EN LA PRIMAVERA DE 1951, cuando tenía 18 años, fui con mi hermano Adolfo a una academia que estaba cerca de la plaza de Alonso Martínez, para aprender a conducir y preparar el examen. Nos matriculamos, nos citaron para el día siguiente y nos dieron un folleto con las instrucciones elementales del manejo del coche.

Fuimos a la primera clase. El instructor, un madrileño muy castizo, nos estaba esperando. «¿Están preparados?», preguntó. «Sí, señor». Me puse al volante y fui ejecutando todo lo que me indicaba: «Punto muerto. Ponga en marcha. Pise el embrague. Primera. Quite el freno. Pie en el acelerador…». En pocos minutos estábamos circulando por las calles de Madrid. Adolfo, desde el asiento de atrás, observaba todo con admiración. Después fue su turno, y quedó de manifiesto que no se había preocupado de leer el folletito...

Las frases castizas de nuestro instructor nos hacían mucha gracia. Un día intenté sortear una piedra que había en medio de la calzada pero la pillé de lleno. «¡Menuda puntería!», comentó. Otra vez, soné el claxon para advertir a una señora que cruzaba la calle del peligro que corría. «Al peatón no se le concede nada», sentenció.

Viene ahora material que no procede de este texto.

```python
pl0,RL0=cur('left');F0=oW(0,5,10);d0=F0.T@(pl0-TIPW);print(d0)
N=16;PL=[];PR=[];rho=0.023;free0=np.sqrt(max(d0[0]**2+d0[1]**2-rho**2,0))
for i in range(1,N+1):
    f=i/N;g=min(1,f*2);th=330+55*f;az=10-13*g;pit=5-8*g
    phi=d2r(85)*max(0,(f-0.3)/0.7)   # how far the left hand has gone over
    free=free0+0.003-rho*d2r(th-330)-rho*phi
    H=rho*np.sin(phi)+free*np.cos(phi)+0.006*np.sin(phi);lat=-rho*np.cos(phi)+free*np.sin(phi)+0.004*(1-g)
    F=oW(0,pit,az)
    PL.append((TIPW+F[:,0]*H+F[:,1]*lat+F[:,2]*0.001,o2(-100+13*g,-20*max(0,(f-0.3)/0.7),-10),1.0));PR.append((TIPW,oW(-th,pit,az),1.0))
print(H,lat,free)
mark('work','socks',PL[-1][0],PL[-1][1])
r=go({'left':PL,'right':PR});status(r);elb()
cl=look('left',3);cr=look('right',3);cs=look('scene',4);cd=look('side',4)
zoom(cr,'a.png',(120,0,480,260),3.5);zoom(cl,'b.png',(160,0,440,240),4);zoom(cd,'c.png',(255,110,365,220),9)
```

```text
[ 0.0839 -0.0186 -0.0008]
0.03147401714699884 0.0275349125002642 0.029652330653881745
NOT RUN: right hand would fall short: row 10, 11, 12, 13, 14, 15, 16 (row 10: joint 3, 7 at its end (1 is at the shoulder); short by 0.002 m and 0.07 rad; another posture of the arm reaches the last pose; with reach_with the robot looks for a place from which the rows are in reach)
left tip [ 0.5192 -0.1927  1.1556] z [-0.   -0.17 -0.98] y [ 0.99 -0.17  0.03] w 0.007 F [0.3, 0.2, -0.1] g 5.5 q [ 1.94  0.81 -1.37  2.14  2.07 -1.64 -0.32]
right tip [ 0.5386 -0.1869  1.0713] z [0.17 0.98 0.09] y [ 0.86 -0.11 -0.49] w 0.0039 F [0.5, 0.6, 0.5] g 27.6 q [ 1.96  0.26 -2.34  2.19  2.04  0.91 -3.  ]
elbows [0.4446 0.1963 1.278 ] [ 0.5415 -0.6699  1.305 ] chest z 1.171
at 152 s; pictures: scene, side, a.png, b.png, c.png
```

Aprobé el examen y me dieron el carné. Estaba fechado el 10 de julio de 1951. Muy poco después, en el Hillman Commer de mi padre, llevé de paseo a mi madre y a algún hermano a la Sierra de Guadarrama. A la vuelta, en la bajada del Puerto de los Leones, concretamente en la Recta Madrid, de notable pendiente, puse en práctica el doble embrague. Se asustaron mucho con el ruido de reducción de las marchas a gran velocidad. Al final de la cuesta me hicieron parar, y mi madre dijo que aquello había sido una imprudencia y que se lo contaría a mi padre. Pero mi padre, en esta ocasión, tomó partido por mí: «Eso del doble embrague es de maestros», dijo.

Mi hermano José Ignacio y yo salimos otro día con nuestra madre en el coche. Poco después, el coche se paró. «¿Qué pasa?», preguntó alarmada. Nos habíamos quedado sin gasolina. «Os daría una bofetada». Se cumplía lo que solía decir mi padre: «Usáis el coche como si fuese una bicicleta: nunca ponéis gasolina, ni miráis la presión de las ruedas, ni el nivel del aceite…».

San Josemaría decía que sus hijos jóvenes, no muy previsores y siempre escasos de dinero, solían manejar los coches de acuerdo con la “ley del litro”: usan los coches con poca gasolina y conducen apurados hasta el surtidor más próximo. Cuando les preguntan «¿cuánto ponemos?», responden «un litro», porque no llevan dinero para más.


Al terminar el bachillerato, en el colegio Santiago Apóstol, pasé el examen de reválida y decidí estudiar Arquitectura. Para esto era necesario aprobar el examen de ingreso, que consistía en superar las siete materias principales de los primeros cursos de Ciencias Exactas, más otras cinco asignaturas que se convocaban a examen en la Escuela de Arquitectura y para las que había que prepararse en una academia especializada. Mi cuñado Víctor, arquitecto, tenía una de estas academias, y allí aprendí a dibujar con las técnicas de “mancha” y de “lavado”, que eran las materias más difíciles.

Por las mañanas asistía a clases en la Facultad de Ciencias, situada en la Ciudad Universitaria, y aprovechaba las horas de sol de la tarde para dibujar a carboncillo o con tinta china en la academia. El resto de la jornada era de estudio. Temprano iba cotidianamente a Misa en la cercana iglesia del Cristo de la Salud, de la calle de Ayala, siguiendo el ejemplo de mis padres.

En julio de 1951, mi madre fue a París, como todos los años, para asistir a los desfiles de modelos de la temporada entrante. Quiso llevarme para que descansase un poco. Mientras ella se dedicaba a trabajar, yo pintaba por las orillas del Sena y visitaba la ciudad. Al mediodía me llevaba a comer a algún restaurante. Un día comimos caneton à l’orange (pato a la naranja). Me gustó tanto que quise volver a tomarlo otro día, en otro restaurante. Pero en esta ocasión, en vez de darme mi propia ración de pato, me sirvieron los restos de un puchero que había quedado en la cocina. Mi madre protestó, y como no estaban dispuestos a darnos la razón, nos marchamos con cajas destempladas. Esta anécdota la recordó siempre san Josemaría. Años después, en el restaurante de un hotel de Salzburgo, al ver este plato en el menú de la cena, indicó al camarero que a mí me pusieran una ración de pato a la naranja.